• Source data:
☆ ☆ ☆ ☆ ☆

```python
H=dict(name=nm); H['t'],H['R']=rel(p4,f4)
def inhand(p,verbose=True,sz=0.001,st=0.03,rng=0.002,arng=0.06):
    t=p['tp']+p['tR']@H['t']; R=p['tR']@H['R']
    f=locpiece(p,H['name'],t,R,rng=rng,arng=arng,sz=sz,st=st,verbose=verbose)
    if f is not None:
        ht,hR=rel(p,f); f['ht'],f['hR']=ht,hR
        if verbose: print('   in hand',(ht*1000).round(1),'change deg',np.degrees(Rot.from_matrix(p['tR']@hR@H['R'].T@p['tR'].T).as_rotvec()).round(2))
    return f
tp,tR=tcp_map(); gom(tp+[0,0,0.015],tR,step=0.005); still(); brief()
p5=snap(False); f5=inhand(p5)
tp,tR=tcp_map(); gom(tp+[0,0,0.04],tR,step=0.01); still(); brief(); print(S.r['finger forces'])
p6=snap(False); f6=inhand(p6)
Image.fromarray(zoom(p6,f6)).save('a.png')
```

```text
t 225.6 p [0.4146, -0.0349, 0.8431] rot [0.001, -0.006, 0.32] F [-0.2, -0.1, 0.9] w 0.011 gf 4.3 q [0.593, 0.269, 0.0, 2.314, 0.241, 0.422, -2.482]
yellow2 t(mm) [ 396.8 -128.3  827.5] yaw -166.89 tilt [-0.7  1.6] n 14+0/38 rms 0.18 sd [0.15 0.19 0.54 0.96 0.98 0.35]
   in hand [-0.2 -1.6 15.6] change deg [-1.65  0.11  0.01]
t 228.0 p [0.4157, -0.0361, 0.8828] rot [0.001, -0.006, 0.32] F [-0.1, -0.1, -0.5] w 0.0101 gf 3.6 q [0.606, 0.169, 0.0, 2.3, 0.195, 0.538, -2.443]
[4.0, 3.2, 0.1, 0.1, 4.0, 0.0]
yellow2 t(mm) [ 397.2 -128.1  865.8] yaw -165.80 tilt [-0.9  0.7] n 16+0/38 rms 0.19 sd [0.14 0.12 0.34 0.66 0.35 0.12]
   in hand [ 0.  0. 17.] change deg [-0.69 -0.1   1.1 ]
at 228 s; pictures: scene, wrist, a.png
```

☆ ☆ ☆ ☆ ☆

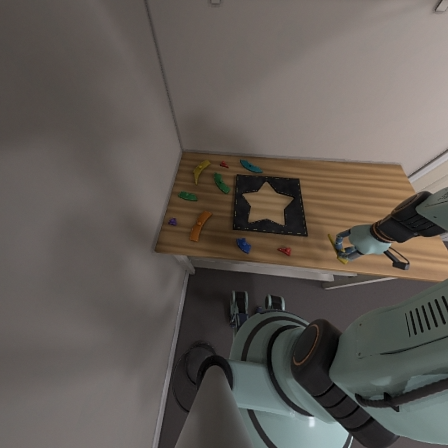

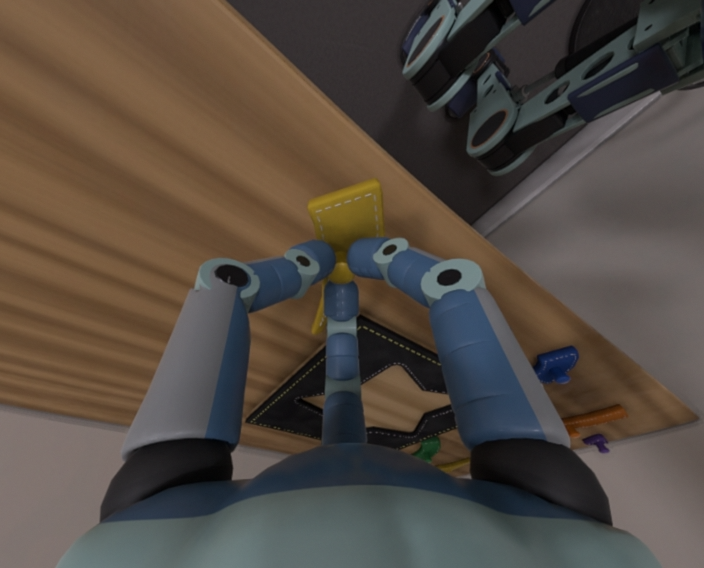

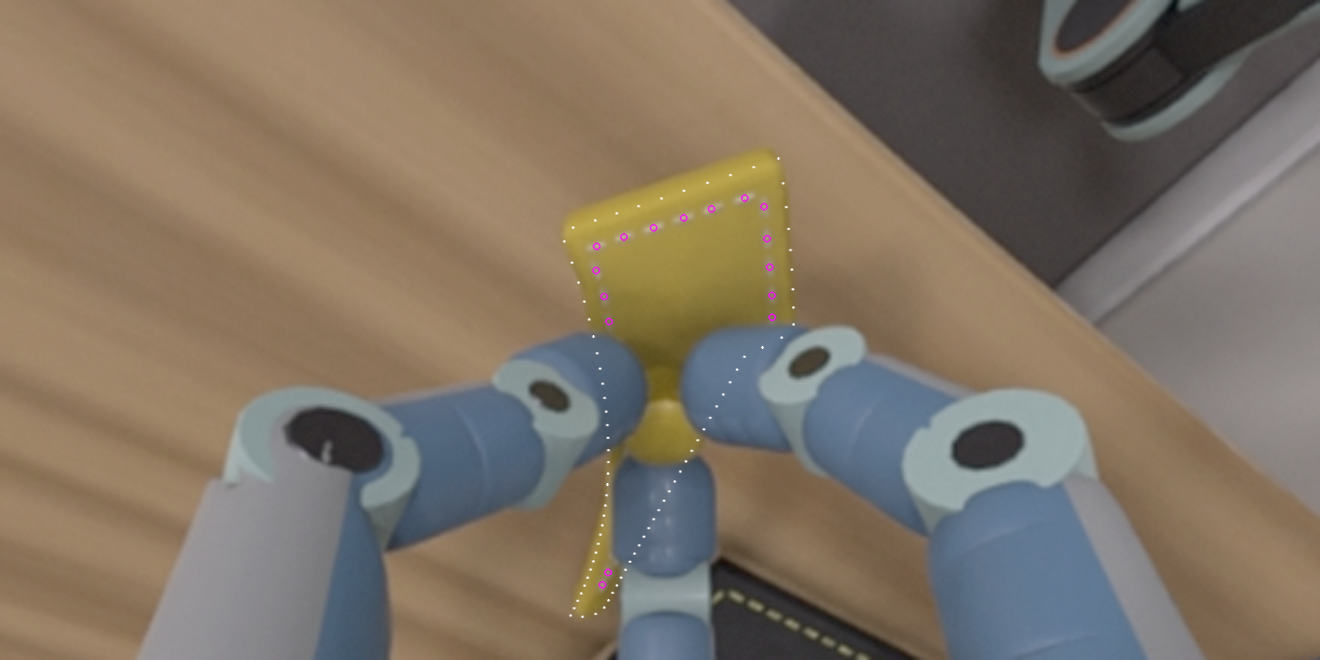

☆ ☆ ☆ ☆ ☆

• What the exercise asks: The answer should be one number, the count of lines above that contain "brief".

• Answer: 2